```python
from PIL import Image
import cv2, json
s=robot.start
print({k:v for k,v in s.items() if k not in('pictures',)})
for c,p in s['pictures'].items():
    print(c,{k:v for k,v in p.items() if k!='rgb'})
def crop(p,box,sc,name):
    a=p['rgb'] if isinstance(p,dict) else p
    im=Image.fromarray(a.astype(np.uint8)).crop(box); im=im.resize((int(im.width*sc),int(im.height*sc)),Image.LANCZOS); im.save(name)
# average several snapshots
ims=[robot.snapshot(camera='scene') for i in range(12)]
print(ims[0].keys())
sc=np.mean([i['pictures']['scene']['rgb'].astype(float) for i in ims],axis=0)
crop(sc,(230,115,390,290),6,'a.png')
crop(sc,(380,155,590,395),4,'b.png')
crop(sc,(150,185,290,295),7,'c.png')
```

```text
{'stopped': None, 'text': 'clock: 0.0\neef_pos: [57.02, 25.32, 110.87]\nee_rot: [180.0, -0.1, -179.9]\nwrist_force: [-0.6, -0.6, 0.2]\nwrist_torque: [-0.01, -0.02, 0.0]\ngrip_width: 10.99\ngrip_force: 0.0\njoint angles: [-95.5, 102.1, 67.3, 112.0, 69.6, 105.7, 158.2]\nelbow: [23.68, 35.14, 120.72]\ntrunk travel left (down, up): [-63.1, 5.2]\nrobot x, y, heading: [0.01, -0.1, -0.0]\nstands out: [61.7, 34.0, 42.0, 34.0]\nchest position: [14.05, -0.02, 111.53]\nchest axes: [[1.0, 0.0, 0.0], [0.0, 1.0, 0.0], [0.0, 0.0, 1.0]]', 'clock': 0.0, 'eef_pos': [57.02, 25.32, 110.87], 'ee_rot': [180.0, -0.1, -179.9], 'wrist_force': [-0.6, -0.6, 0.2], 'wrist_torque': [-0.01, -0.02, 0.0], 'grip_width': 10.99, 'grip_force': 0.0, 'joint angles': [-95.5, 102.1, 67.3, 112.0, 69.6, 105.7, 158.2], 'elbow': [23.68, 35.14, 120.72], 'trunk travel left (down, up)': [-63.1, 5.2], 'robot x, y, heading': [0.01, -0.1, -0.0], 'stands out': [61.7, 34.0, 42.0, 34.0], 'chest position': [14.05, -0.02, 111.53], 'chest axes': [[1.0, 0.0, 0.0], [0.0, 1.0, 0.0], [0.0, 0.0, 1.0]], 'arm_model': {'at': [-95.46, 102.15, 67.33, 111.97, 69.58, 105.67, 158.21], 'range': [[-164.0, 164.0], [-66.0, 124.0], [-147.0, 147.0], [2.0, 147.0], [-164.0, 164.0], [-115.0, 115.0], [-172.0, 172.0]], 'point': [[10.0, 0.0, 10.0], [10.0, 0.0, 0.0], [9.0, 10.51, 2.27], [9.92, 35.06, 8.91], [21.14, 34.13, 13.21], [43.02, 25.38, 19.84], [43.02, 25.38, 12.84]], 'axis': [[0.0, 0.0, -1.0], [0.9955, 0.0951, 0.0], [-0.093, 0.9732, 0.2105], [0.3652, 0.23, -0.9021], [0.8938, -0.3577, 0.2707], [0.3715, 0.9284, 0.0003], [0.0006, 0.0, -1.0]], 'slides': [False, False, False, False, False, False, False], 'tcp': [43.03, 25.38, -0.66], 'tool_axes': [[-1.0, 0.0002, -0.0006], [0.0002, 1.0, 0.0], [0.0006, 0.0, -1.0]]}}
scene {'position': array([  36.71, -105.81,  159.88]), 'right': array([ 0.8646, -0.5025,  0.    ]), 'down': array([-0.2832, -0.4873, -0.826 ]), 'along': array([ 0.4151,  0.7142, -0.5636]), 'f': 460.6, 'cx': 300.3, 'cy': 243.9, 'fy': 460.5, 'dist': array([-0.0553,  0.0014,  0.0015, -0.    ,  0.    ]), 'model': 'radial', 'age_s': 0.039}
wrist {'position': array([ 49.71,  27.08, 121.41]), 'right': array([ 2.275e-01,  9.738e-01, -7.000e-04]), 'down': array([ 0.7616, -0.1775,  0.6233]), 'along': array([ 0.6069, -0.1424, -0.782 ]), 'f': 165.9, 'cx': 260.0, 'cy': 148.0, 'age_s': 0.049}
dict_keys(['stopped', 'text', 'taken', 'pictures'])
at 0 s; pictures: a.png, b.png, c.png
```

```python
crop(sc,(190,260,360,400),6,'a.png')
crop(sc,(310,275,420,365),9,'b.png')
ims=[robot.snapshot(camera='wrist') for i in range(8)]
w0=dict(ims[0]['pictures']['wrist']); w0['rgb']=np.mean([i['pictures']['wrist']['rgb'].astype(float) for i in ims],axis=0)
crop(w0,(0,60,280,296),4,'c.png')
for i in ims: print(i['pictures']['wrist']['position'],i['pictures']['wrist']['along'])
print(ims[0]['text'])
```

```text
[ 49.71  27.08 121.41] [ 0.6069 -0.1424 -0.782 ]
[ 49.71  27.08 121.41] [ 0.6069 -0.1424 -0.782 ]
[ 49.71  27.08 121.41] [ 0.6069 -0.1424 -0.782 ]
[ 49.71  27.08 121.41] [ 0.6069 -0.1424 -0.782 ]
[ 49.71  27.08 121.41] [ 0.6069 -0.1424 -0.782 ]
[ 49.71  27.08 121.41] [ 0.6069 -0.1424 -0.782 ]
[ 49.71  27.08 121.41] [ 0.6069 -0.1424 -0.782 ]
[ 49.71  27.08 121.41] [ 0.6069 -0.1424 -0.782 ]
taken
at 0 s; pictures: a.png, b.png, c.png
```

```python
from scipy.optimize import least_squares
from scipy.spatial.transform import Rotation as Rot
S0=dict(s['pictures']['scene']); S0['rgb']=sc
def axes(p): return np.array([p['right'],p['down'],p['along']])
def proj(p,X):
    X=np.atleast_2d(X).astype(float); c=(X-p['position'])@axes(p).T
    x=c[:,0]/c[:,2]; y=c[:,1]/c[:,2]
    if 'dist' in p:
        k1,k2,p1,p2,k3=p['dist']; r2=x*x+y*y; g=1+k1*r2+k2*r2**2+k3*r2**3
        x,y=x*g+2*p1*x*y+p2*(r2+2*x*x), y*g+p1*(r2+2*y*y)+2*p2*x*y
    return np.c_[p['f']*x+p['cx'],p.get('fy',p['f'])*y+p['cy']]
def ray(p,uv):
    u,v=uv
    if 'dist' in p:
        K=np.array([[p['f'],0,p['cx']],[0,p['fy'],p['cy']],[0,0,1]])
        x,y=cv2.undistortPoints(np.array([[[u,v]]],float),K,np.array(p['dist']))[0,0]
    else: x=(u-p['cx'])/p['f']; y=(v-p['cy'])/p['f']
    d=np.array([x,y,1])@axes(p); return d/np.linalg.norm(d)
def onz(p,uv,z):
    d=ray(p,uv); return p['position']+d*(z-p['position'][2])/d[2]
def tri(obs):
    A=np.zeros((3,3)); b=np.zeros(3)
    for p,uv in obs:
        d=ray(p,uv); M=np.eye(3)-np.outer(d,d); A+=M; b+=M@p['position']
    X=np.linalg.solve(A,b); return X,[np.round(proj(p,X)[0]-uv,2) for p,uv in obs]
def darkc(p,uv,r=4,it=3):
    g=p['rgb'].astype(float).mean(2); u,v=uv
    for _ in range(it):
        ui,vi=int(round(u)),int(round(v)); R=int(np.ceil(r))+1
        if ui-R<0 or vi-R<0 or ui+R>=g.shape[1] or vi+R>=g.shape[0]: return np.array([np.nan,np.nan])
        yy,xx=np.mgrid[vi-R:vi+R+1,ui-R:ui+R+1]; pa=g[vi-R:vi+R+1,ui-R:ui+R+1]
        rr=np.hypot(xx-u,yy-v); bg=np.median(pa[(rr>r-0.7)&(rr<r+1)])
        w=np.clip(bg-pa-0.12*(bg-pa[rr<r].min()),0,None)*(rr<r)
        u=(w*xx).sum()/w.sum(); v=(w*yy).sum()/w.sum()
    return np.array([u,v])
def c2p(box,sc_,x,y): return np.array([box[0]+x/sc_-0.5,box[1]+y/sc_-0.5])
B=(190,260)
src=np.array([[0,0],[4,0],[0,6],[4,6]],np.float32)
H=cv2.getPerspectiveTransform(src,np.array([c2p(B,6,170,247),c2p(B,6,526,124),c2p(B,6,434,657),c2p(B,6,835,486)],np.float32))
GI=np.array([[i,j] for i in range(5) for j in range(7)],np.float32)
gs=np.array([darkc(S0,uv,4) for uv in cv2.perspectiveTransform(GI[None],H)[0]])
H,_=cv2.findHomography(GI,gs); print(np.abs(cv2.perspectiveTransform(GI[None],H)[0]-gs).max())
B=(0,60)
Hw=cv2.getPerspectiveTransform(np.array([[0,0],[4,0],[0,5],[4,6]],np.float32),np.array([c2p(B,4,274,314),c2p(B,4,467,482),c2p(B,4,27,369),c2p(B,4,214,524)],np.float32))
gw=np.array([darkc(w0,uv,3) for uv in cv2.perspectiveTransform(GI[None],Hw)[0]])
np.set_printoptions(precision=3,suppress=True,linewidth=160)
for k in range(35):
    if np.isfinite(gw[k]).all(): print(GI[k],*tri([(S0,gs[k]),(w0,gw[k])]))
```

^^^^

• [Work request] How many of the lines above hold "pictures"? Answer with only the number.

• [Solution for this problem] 9